Самое смешное: когда я услышала это – детектив приехал ко мне домой, чтобы сообщить, что они прекращают расследование, – я заплакала, зарыдала, умоляя его не делать этого. Я понимала: они считали Роджера погибшим. Детектив успокаивал меня, как мог. Он похлопывал меня по плечу, уверяя, что это еще не конец. Он уверял, что Роджер просто решил отдохнуть, вот и все. И он, несомненно, очень скоро свяжется со мной. Я отказывалась успокаиваться. Я все плакала, и плакала, и плакала, а потом плакала снова. «Не могу поверить, что его больше нет», – всхлипывала я.

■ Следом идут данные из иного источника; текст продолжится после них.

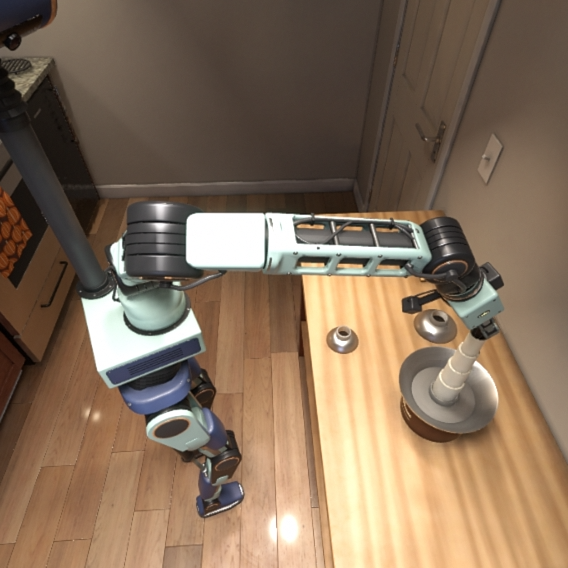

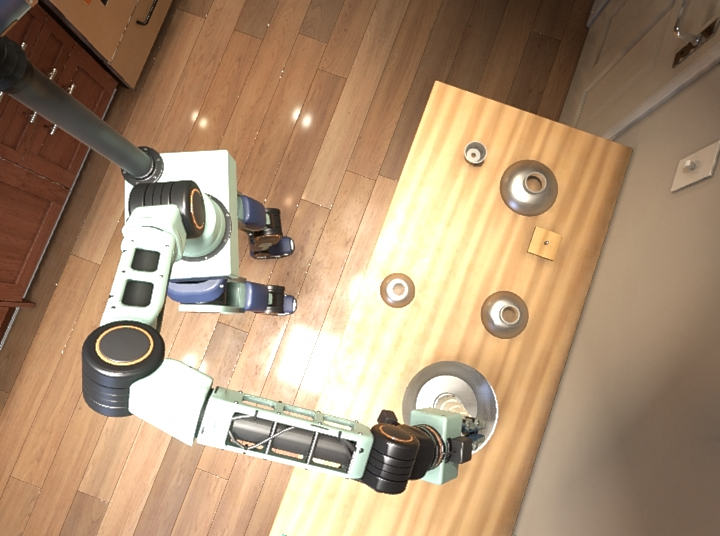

Но я не разыгрывала представление. Я на самом деле не могла поверить, что Роджер больше не вернется. Или… Не то чтобы не верила. Скорее, я не хотела это принимать. Знаю, знаю. Ты наверняка сидишь и думаешь: «Ты ведь собственноручно отправила его к Теду. Ради всего святого, ты угрожала выцарапать ему глаза. На какой исход ты надеялась?» Совершенно верно: я знала, что все так и будет, и знала, что другого пути не было. Я перепробовала все возможные варианты. Умом я понимала, что сделала, что мне пришлось сделать. И могла себя оправдать. Проблема была в том, что я не могла этого принять. Неделями, прошедшими после визита детектива, пока лето угасало, уступая место осени, а осень сметало чередой зимних буранов, которые обрушиваются на город каждый год, когда каждые выходные новый буран несется по побережью и извергает на нас очередные сантиметры снега, я готовилась пойти в полицейский участок и сдаться. Я бы не смогла сознаться в содеянном, но мне казалось, что если я придумаю правдоподобную историю, то ее будет достаточно.